21.沿面放電を観るトナー法

 絶縁物表面に放電が進展する状態を沿面放電と呼びます。放電のエネルギーが小さいときには絶縁物表面の放電の痕跡はほとんどありません。沿面放電の現象を何回か経験すると分かってくるのは、光の反射に変化があることです。放電が進展した部分とそうでない部分では光の反射の具合が異なり放電の進展具合が分かります。この放電の進展具合を第3者に伝えようとして写真を撮影してもほとんどの場合上手く写りません。

 どうすれば上手く伝えられることができるかということで昔から使われている方法にトナー方があります。コピーに使用する黒い粉を放電した絶縁物の表面に振りかけ、その後風で飛ばす(通常は口から呼吸の空気を噴き出して飛ばす場合が多いですが)と放電した痕跡の場所は帯電しているためこの部分にトナーが付着して沿面放電の形状が分かるというものです。

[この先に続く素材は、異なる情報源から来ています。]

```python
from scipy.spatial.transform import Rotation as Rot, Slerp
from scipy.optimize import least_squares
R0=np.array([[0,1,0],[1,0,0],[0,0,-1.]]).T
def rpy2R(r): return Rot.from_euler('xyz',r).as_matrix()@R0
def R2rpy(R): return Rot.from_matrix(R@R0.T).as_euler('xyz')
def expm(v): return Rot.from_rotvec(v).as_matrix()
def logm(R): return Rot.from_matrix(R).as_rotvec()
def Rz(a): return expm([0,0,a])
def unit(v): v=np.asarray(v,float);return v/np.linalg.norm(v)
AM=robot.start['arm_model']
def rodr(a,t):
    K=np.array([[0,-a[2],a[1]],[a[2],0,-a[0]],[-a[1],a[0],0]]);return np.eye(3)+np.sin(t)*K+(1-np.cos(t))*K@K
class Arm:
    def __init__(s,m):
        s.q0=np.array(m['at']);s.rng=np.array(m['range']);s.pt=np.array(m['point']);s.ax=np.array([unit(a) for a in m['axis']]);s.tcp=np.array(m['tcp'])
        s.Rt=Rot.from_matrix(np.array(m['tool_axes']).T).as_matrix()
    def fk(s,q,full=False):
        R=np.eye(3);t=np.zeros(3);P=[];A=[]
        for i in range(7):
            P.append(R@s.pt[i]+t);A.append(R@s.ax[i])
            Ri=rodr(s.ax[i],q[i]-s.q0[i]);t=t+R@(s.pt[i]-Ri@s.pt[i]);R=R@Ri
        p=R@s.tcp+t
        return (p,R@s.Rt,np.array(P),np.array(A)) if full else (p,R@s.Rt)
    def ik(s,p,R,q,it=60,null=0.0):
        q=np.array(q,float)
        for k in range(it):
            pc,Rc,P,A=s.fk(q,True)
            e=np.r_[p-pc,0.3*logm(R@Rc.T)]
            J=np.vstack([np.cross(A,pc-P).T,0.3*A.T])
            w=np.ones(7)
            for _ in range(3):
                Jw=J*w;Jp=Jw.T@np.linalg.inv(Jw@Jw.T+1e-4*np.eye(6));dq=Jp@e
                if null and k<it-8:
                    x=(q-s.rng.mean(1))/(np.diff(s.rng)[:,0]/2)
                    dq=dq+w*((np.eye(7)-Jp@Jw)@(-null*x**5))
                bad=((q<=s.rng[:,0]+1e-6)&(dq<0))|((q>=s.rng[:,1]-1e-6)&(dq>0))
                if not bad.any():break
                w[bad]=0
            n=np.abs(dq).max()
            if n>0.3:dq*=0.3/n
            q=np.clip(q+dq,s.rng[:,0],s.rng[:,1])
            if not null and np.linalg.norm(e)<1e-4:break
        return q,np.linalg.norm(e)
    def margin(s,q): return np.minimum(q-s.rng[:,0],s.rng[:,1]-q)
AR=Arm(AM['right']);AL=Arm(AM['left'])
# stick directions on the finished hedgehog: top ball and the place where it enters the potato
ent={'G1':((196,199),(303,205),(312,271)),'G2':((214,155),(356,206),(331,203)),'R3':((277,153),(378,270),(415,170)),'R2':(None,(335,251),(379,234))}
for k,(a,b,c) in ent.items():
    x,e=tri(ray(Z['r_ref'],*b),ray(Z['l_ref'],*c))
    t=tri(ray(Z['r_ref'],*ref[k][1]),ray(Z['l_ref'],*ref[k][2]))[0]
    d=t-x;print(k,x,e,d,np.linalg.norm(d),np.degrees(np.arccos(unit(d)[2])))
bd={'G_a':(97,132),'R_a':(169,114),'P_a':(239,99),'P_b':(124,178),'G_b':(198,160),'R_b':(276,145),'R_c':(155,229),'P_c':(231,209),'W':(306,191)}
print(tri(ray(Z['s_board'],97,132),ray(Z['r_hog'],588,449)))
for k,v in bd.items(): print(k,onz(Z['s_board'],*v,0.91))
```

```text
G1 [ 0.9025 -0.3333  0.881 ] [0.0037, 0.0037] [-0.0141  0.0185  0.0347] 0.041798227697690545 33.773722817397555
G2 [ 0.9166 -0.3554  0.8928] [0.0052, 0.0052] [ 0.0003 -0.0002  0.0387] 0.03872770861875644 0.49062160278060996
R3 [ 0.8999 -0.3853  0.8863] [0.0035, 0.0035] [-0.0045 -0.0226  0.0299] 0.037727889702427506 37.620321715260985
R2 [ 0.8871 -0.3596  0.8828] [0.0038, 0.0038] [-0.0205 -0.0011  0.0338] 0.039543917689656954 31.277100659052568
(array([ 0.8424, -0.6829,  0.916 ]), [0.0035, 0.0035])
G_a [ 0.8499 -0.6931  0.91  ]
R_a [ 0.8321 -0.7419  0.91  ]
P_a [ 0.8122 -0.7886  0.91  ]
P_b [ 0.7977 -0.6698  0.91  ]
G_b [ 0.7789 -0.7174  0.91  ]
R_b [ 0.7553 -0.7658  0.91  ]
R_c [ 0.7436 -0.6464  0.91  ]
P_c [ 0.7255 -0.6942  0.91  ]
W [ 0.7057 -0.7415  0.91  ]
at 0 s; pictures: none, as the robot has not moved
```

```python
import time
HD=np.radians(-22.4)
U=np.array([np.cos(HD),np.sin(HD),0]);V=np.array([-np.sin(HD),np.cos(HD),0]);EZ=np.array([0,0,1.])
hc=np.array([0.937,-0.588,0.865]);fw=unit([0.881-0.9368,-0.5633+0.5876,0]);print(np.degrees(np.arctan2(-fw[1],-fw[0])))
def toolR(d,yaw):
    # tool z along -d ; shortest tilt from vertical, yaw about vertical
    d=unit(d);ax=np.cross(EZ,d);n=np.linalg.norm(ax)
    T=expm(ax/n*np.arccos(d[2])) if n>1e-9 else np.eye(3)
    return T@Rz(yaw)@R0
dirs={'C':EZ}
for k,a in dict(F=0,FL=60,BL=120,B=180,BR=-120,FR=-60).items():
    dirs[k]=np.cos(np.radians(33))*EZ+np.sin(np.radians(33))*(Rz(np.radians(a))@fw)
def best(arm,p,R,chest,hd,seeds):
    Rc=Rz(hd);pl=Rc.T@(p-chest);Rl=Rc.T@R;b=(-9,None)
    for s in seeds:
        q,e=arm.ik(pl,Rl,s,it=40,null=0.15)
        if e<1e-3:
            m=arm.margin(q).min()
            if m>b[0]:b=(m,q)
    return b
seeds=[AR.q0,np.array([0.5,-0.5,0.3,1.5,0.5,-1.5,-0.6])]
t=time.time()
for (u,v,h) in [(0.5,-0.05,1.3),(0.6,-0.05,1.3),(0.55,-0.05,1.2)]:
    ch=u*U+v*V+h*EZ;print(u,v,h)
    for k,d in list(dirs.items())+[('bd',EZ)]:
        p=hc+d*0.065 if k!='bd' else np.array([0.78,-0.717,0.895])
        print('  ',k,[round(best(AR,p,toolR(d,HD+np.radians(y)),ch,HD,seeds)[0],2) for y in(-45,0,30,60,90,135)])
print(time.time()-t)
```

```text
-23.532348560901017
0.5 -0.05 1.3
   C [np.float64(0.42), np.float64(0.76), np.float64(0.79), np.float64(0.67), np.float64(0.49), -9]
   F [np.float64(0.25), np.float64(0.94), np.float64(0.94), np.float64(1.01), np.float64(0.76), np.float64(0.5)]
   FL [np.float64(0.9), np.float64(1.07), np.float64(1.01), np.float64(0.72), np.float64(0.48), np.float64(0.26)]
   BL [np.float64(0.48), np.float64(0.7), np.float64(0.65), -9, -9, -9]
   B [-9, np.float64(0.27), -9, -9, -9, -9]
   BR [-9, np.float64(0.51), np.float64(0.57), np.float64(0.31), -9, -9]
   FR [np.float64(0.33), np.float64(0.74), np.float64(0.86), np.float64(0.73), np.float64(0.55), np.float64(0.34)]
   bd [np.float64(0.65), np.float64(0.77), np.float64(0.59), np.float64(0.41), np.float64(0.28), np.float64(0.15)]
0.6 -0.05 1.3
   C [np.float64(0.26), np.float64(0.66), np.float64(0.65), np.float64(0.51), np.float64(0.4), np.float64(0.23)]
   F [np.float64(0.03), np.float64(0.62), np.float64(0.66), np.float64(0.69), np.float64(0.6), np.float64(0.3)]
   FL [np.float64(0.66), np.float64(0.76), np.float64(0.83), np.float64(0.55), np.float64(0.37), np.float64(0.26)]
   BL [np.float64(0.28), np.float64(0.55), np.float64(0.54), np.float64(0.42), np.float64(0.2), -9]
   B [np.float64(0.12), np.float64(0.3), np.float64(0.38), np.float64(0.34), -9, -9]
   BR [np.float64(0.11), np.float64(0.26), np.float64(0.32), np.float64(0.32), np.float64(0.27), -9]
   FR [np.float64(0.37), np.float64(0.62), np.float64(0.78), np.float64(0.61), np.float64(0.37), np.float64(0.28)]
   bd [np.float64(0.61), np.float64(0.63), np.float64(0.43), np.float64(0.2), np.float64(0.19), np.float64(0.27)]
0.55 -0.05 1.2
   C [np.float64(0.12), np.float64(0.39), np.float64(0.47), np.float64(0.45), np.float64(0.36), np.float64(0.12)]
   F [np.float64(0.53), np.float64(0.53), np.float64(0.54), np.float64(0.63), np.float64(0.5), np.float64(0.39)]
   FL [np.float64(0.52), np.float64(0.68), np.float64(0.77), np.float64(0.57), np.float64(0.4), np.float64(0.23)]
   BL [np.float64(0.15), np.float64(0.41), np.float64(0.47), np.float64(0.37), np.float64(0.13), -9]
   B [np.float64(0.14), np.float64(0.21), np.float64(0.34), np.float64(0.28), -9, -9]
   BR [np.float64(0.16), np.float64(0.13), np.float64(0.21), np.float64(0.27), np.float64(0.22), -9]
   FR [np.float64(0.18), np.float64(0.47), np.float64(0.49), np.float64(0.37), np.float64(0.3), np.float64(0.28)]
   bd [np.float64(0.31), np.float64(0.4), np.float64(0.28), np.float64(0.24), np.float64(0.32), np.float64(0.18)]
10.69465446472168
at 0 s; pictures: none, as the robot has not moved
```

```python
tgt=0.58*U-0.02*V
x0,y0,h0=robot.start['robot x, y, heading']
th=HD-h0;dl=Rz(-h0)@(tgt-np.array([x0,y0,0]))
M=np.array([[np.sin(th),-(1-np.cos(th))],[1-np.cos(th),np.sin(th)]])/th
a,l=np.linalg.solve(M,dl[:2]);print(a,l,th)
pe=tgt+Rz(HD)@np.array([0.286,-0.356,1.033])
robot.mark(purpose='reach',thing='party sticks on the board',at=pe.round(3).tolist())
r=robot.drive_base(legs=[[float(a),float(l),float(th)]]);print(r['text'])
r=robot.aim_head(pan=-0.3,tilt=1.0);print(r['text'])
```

 黒いトナーだと絶縁物表面に残る帯電が正か負か分からないので、この違いを明確化するために用いられるのが炭素の粉と硫黄の粉を混ぜ合わせた後十分振って帯電させて使用するものです。帯電列において炭素は正に硫黄は負に帯電します。この混合した粉を沿面放電を発生した絶縁物の表面に振りかけると、正に帯電した炭素の粉は絶縁物表面の負に帯電したところに付着します。負に帯電した硫黄は絶縁物表面の正に帯電したところに付着します。この結果、絶縁物表面で負に帯電したところは黒(炭素の色)に正に帯電したところは黄色(硫黄の色)になるので正負が明確になります。

 カラーコピーが出始めた頃はコピーのトナーに黒は炭素、黄色は硫黄を使っていたと思われ、上記のように正に帯電したところは黒、負に帯電したところは黄色になって、わざわざ炭素と硫黄を混ぜなくてもカラーコピーのトナーで代用できました。しかし、カラーコピーが普及して10年位経った後にカラーコピーのトナーをこの沿面放電の正負を確認するために使用したところ、明らかに負に帯電するべきところが黄色、正に帯電するべきところが黒になりました。一時はどうしたことかと驚きましたが、その頃はカラーコピーのトナーも進化して粉の紛体内部に別の材料を入れるようになっていて必ずしも炭素と硫黄を使用していませんでした。このため基礎に戻って炭素と硫黄を混ぜた粉を使用することで事なきを得ました。

 昔の材料と今の材料は異なる可能性が高いことは十分考えておかないと痛い目にあう事例の1つです。